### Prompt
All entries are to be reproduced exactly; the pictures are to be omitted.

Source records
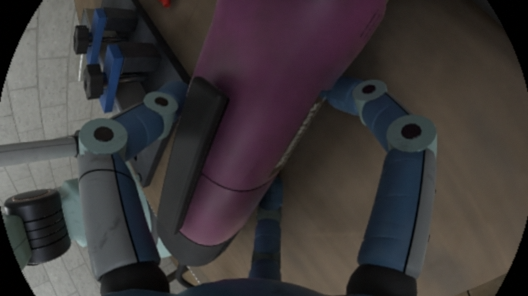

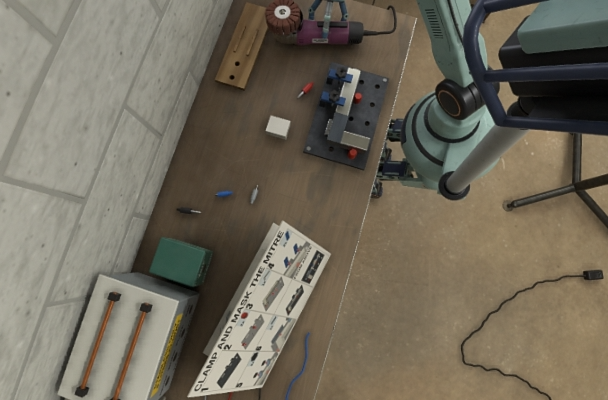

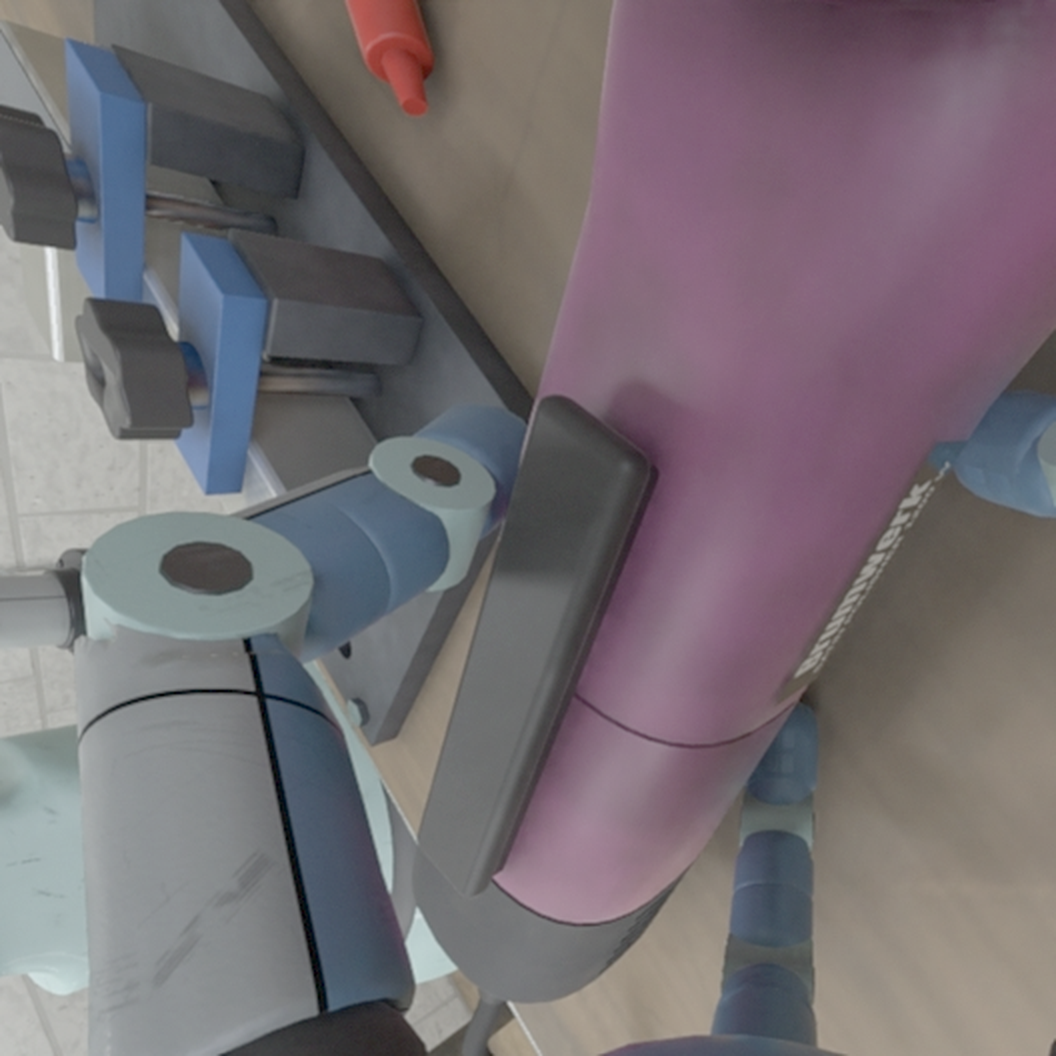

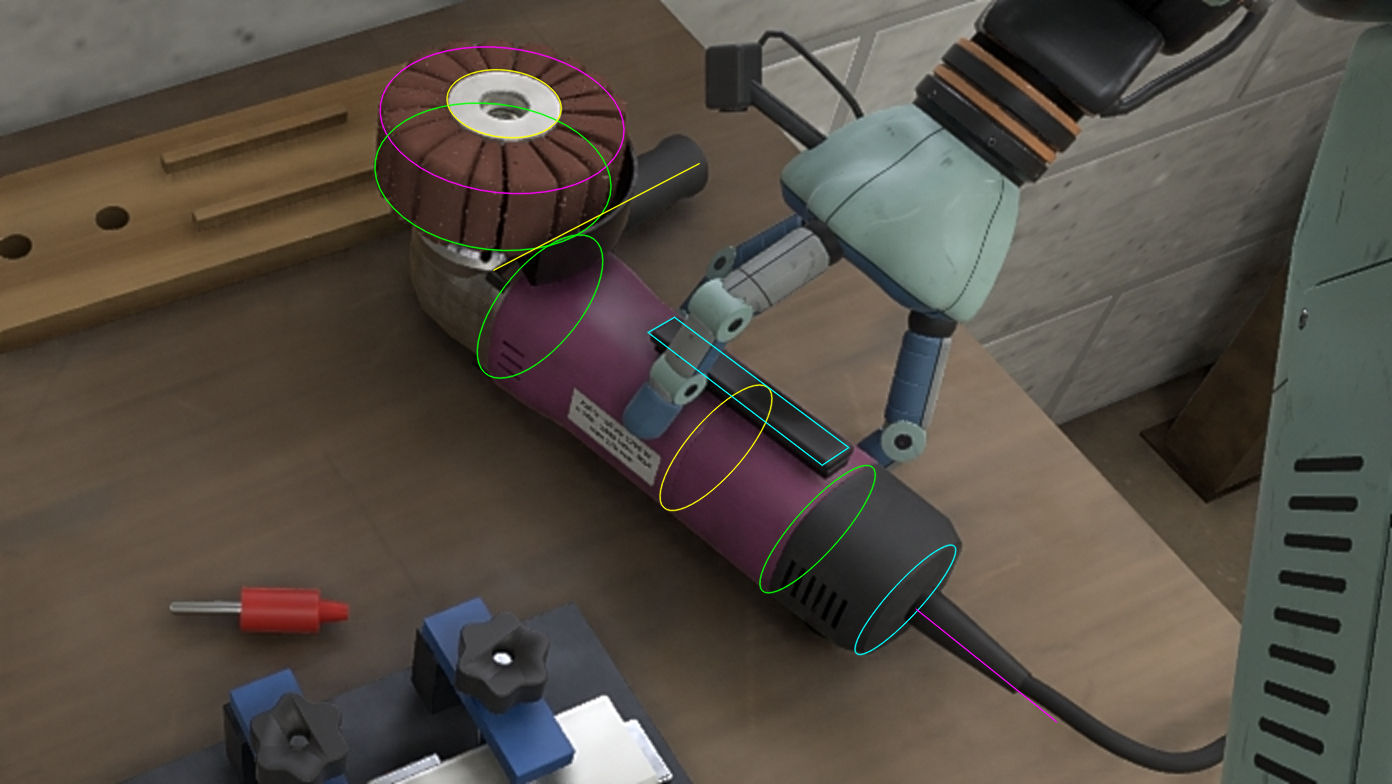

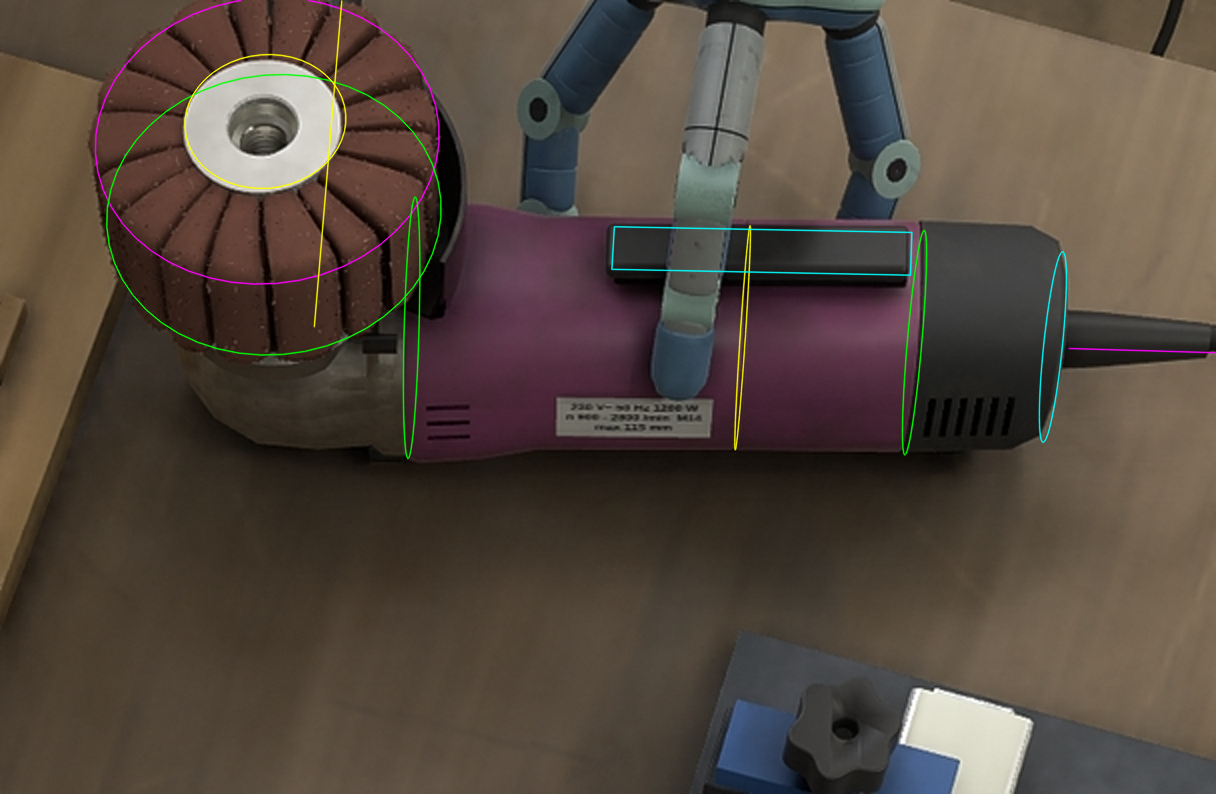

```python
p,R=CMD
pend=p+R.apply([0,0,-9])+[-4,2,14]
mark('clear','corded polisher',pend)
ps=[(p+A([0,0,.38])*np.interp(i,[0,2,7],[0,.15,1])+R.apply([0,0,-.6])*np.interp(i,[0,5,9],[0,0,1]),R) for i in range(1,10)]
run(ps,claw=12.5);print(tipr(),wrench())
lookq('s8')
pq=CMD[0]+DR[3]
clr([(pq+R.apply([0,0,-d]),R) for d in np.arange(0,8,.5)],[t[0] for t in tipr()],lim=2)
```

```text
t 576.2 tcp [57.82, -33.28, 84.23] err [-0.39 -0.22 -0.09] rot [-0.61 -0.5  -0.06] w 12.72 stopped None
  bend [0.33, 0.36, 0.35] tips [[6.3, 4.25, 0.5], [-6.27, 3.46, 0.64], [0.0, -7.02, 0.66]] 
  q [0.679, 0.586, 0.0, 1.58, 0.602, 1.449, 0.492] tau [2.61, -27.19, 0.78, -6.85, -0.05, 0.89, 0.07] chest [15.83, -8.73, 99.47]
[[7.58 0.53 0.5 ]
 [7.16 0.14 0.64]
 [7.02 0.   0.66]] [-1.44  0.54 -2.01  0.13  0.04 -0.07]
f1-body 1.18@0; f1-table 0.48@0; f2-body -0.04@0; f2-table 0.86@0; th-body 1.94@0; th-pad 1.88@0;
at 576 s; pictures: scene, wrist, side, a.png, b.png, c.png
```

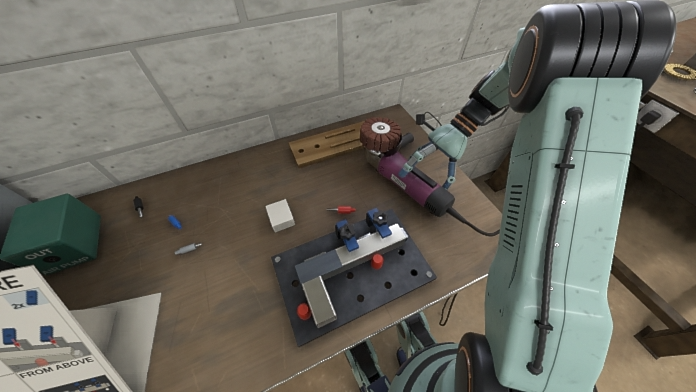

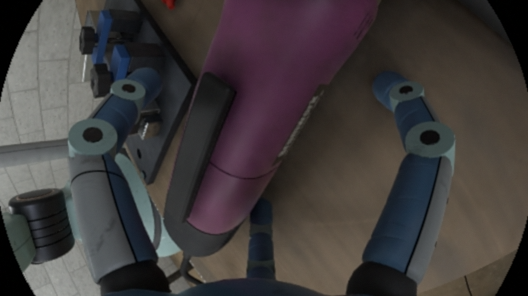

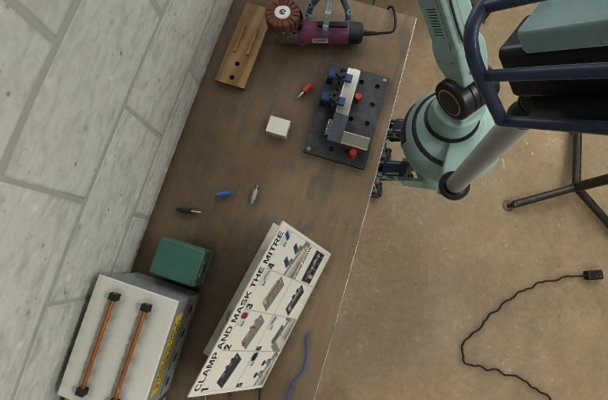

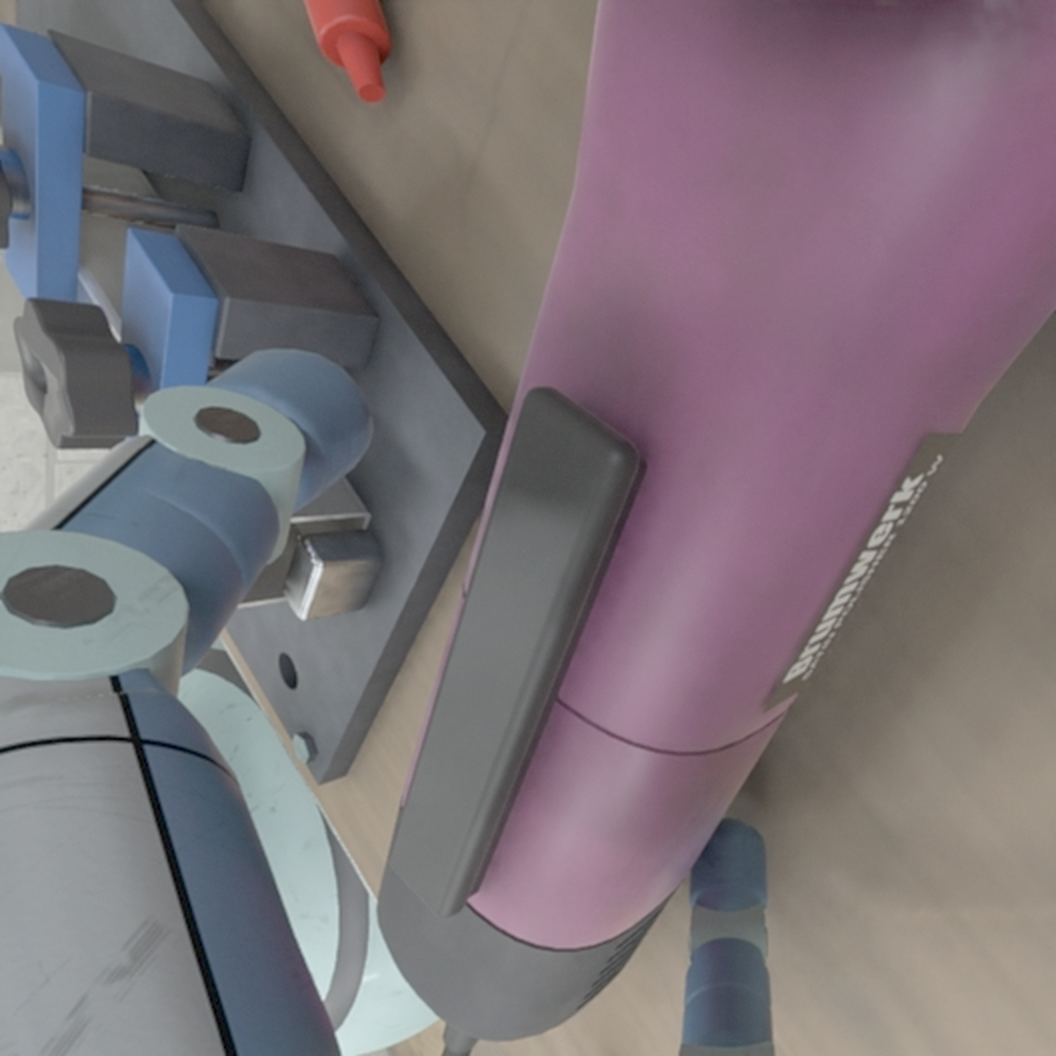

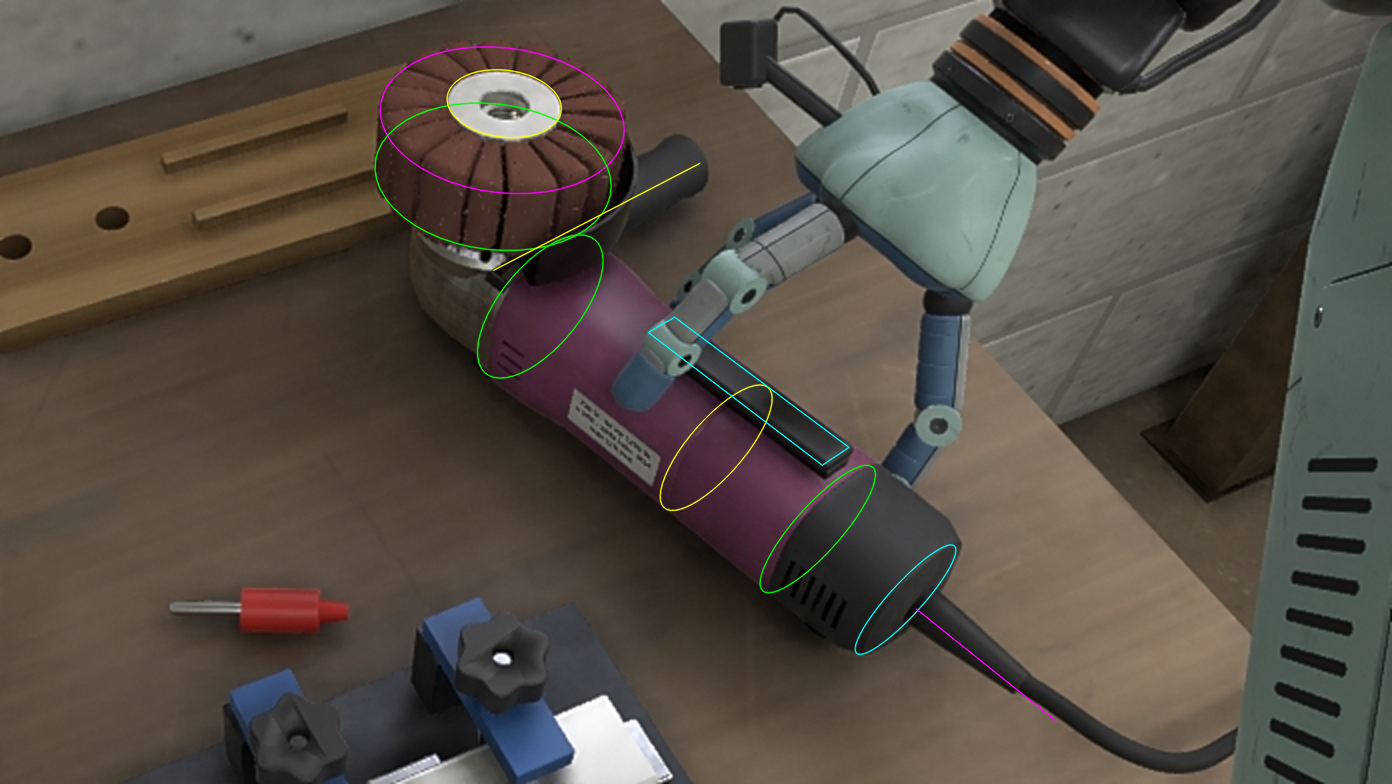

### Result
```python
p,R=CMD
pend=p+R.apply([0,0,-9])+[-4,2,14]
mark('clear','corded polisher',pend)
ps=[(p+A([0,0,.38])*np.interp(i,[0,2,7],[0,.15,1])+R.apply([0,0,-.6])*np.interp(i,[0,5,9],[0,0,1]),R) for i in range(1,10)]
run(ps,claw=12.5);print(tipr(),wrench())
lookq('s8')
pq=CMD[0]+DR[3]
clr([(pq+R.apply([0,0,-d]),R) for d in np.arange(0,8,.5)],[t[0] for t in tipr()],lim=2)
```

```text
t 576.2 tcp [57.82, -33.28, 84.23] err [-0.39 -0.22 -0.09] rot [-0.61 -0.5  -0.06] w 12.72 stopped None
  bend [0.33, 0.36, 0.35] tips [[6.3, 4.25, 0.5], [-6.27, 3.46, 0.64], [0.0, -7.02, 0.66]] 
  q [0.679, 0.586, 0.0, 1.58, 0.602, 1.449, 0.492] tau [2.61, -27.19, 0.78, -6.85, -0.05, 0.89, 0.07] chest [15.83, -8.73, 99.47]
[[7.58 0.53 0.5 ]
 [7.16 0.14 0.64]
 [7.02 0.   0.66]] [-1.44  0.54 -2.01  0.13  0.04 -0.07]
f1-body 1.18@0; f1-table 0.48@0; f2-body -0.04@0; f2-table 0.86@0; th-body 1.94@0; th-pad 1.88@0;
at 576 s; pictures: scene, wrist, side, a.png, b.png, c.png
```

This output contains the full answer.